Why Real Training Matters

Desert-Specific Know-How

If you’re in Phoenix, Gilbert, Scottsdale, or anywhere in the Valley, you need a company that gets the desert. Someone who knows:

  • Which materials won’t fall apart under brutal UV rays
  • How to waterproof connections so they survive dust storms and monsoon downpours
  • What actually happens to LED drivers when you stick them in a 130-degree attic
  • How different plants react to uplighting (not every cactus likes being lit up from below—trust me)

I’ve seen melted fixtures that weren’t rated for our heat, and transformers fry themselves because someone mounted them in full sun. That’s not just bad luck. That’s a lack of training.

Safety and Code Knowledge

Low-voltage lighting is safer than line voltage, sure, but you can still end up with some nasty surprises if it’s done wrong.

A trained crew knows the current NEC requirements, which jobs need permits, how to size a transformer so you’re not overloading your system, and how deep those wires need to go so they don’t get nicked or short out. They’ll make sure you’ve got GFCI protection where you need it.

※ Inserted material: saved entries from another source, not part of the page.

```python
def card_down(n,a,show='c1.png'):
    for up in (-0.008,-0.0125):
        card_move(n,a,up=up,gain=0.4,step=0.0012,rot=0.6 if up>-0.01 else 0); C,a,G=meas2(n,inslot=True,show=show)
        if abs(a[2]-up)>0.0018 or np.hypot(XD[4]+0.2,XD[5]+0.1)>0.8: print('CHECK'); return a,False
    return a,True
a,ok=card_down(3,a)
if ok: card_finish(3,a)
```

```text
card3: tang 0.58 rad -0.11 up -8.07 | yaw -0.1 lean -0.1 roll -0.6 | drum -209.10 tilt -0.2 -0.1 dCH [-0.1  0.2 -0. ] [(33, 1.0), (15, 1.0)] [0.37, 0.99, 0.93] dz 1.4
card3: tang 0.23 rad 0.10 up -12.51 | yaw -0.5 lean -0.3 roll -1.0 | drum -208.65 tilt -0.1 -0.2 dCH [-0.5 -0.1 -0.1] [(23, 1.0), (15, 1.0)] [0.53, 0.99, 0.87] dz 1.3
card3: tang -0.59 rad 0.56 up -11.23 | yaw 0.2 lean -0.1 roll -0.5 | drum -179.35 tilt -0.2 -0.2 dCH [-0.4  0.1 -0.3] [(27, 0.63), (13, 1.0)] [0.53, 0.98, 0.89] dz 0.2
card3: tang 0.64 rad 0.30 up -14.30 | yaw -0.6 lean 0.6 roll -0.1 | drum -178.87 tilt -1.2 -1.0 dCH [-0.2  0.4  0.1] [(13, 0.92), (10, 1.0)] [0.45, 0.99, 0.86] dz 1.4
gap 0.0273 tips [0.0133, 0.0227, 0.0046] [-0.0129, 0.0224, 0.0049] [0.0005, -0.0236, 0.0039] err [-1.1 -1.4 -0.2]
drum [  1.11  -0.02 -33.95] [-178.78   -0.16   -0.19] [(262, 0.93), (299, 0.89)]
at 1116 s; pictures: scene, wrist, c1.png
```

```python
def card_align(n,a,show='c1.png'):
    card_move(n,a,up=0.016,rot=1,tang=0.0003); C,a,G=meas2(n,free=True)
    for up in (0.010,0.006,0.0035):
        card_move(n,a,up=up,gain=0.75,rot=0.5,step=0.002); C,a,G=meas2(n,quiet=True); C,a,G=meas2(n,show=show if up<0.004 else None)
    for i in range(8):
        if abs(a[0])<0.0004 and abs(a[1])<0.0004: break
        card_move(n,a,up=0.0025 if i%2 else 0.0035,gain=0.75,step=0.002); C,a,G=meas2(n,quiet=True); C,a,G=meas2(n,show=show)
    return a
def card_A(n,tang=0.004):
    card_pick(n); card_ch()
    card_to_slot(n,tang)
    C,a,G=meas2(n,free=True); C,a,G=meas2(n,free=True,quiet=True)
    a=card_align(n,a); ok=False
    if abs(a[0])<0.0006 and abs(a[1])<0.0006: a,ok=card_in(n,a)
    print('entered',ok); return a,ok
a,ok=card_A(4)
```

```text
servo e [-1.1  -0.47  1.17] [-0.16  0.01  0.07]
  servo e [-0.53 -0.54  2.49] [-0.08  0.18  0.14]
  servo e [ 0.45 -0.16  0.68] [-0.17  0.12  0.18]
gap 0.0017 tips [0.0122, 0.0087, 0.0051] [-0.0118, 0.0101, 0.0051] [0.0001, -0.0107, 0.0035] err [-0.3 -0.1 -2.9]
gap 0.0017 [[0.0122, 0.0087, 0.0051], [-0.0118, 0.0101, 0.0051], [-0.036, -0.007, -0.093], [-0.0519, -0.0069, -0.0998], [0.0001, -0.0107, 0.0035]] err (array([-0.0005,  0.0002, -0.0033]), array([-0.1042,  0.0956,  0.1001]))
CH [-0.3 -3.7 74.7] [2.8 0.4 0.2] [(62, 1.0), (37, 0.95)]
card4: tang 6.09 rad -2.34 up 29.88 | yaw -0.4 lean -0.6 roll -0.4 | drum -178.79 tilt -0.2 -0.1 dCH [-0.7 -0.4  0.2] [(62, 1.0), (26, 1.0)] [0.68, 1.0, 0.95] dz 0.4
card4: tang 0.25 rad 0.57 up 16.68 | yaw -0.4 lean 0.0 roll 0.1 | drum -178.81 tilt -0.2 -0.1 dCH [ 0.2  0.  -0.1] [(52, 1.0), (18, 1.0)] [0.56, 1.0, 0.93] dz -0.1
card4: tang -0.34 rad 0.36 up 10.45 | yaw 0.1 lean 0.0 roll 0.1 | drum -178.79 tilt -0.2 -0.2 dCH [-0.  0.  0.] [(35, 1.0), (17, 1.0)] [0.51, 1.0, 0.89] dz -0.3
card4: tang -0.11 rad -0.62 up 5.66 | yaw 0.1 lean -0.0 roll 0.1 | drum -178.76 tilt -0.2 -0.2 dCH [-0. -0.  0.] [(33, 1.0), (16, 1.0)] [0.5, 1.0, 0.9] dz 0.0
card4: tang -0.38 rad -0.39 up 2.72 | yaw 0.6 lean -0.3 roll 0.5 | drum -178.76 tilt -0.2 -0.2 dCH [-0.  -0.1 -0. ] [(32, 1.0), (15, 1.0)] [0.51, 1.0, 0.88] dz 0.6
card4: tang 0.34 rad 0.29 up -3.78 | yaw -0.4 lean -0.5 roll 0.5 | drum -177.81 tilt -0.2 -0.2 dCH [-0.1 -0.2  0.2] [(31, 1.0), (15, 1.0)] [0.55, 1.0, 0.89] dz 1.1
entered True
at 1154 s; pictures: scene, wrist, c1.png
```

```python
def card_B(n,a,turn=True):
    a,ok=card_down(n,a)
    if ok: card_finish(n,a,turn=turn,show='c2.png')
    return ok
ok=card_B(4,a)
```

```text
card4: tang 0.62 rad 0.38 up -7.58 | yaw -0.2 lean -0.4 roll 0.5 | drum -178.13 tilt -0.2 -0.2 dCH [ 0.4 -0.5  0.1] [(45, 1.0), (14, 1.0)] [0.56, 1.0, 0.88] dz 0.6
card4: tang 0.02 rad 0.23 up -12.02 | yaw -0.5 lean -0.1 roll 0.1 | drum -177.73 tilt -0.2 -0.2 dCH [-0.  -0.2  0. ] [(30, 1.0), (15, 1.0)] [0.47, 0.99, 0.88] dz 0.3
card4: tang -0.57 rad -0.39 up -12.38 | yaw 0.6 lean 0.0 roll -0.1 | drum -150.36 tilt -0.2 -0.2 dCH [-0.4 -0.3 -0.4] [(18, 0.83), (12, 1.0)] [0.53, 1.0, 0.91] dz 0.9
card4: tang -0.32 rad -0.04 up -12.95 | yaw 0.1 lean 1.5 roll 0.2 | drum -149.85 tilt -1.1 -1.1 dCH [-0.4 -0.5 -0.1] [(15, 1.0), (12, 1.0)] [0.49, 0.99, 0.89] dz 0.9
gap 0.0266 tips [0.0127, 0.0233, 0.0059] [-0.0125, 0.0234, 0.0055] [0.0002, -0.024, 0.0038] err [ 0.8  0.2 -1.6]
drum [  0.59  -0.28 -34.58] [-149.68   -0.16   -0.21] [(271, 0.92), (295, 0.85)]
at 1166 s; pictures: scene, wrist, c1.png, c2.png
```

I fixed a system just last month where someone buried wire nuts wrapped in electrical tape. Of course, the first monsoon flooded everything, water got in, and the whole system shorted. The homeowner was lucky it stopped at that.

Design Skills (Not Just “Pretty Lights”)

Anyone can shove a few lights in the ground and call it landscaping. But a trained designer plays with layers, beam angles, color temperature—stuff you probably wouldn’t even think about. They know how to use shadows, because sometimes what you don’t light is just as important as what you do. And, yeah, they keep the light off your neighbor’s bedroom window.

When I come out for a consultation, I’m thinking about how your saguaros would look with moonlighting versus uplighting, or how to highlight your palo verde without blinding you on the patio. You want drama at the front door, not a car dealership vibe.

That kind of planning doesn’t come from a YouTube video. It takes real-world experience and training.

Quality Gear Knowledge

Fixtures aren’t all the same, not by a long shot.

A trained company knows the difference between cast brass and painted aluminum (one will last decades, the other might survive three summers here). They know which LED chips hold up, which transformers won’t quit, and why you need commercial-grade burial wire.

Here’s a real story: I had a customer in Queen Creek whose whole system died after two years. The last guy used big-box store fixtures. They looked fine at first, but they corroded because they weren’t built for Arizona. She ended up spending more to replace it all than if she’d just done it right the first time.

What to Actually Look For

  • Ask about certifications and real training. The legit companies have things like:
  • AOLP (Association of Outdoor Lighting Professionals) membership
  • Manufacturer certifications—FX Luminaire, Kichler, WAC, Hunza, and the like

Don’t be afraid to push for details. You want someone who actually knows what they’re doing, not just someone who says they do.